Los objetos no nos asustan. No tenemos miedo del escritorio, de la pared, de la cama, del bolígrafo. Manejamos con habilidad la computadora, el teléfono, el iPod. Estamos seguros de que funcionará el aparato de música y que encontraremos fácilmente aquella melodía que tanto nos gusta.

Algo parecido podemos decir de nuestro trato con plantas y animales. Es cierto que los seres vivos exigen cuidado y respeto. Puedo dejar caer mis zapatos al suelo, pero no permitiría que nadie diese un golpe brusco a las ramas del ficus del salón de estar. Pero, una vez cuidados según sus necesidades, plantas y animales quedan allí, más o menos “satisfechos”: el geranio permanece siempre disponible a mi mirada, el perro se deja acariciar con un parpadeo de placer profundo, y el canario inicia puntualmente sus cantos acrobáticos.

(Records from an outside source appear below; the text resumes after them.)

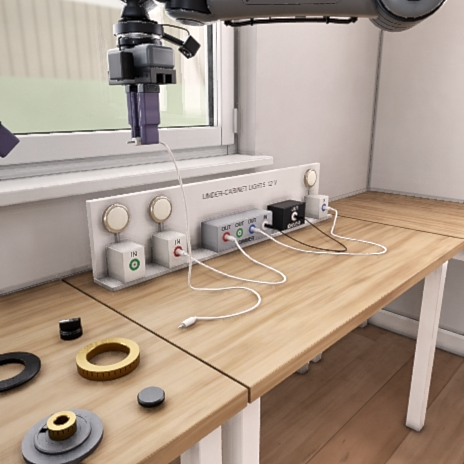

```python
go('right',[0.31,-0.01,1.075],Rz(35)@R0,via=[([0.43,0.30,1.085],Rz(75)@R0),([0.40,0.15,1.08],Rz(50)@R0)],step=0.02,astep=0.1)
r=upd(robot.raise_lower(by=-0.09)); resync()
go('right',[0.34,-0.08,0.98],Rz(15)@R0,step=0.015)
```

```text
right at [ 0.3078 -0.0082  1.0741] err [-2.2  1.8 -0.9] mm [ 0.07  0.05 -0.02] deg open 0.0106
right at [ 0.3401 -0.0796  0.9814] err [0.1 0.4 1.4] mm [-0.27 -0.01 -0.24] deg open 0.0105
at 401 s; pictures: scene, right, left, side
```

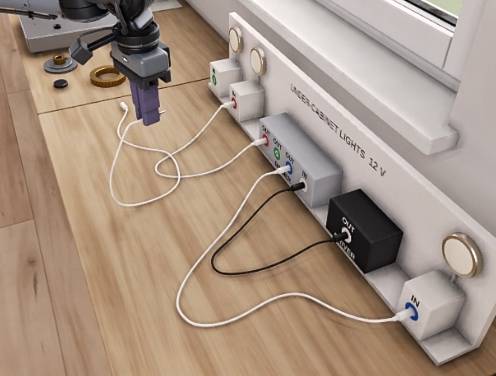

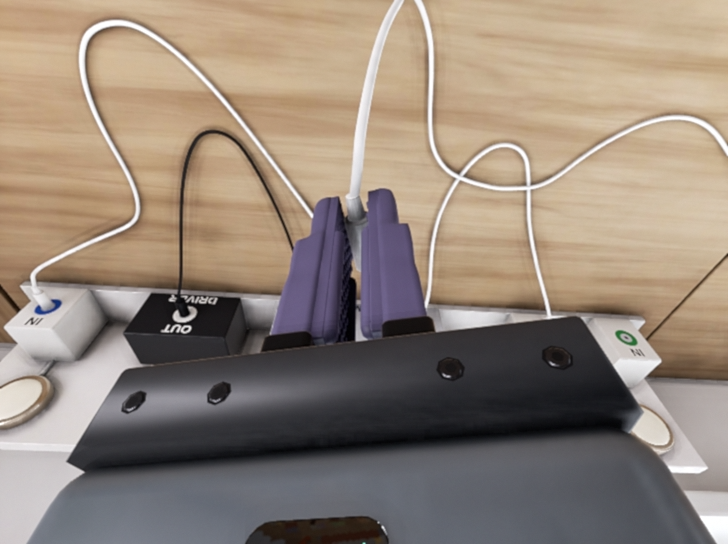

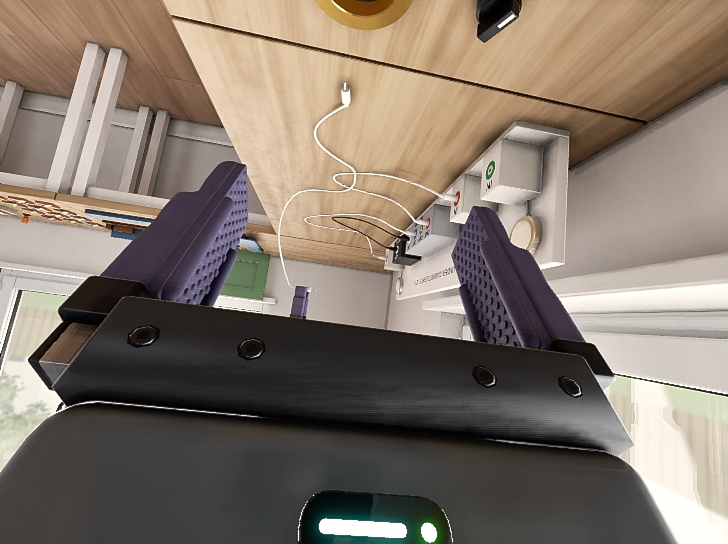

Pero todo es muy distinto cuando tratamos con los hombres y mujeres que nos rodean. Porque yo cambio de humor, porque mis simpatías no son constantes, porque lo que prometí ayer me resulta muy difícil hoy. Y porque los demás también me sorprenden con negativas imprevistas, con reacciones bruscas, con desplantes dolorosos, incluso con traiciones jamás sospechadas; a veces, gracias a Dios, también me sorprenden con cambios positivos y con sonrisas profundas y sinceras.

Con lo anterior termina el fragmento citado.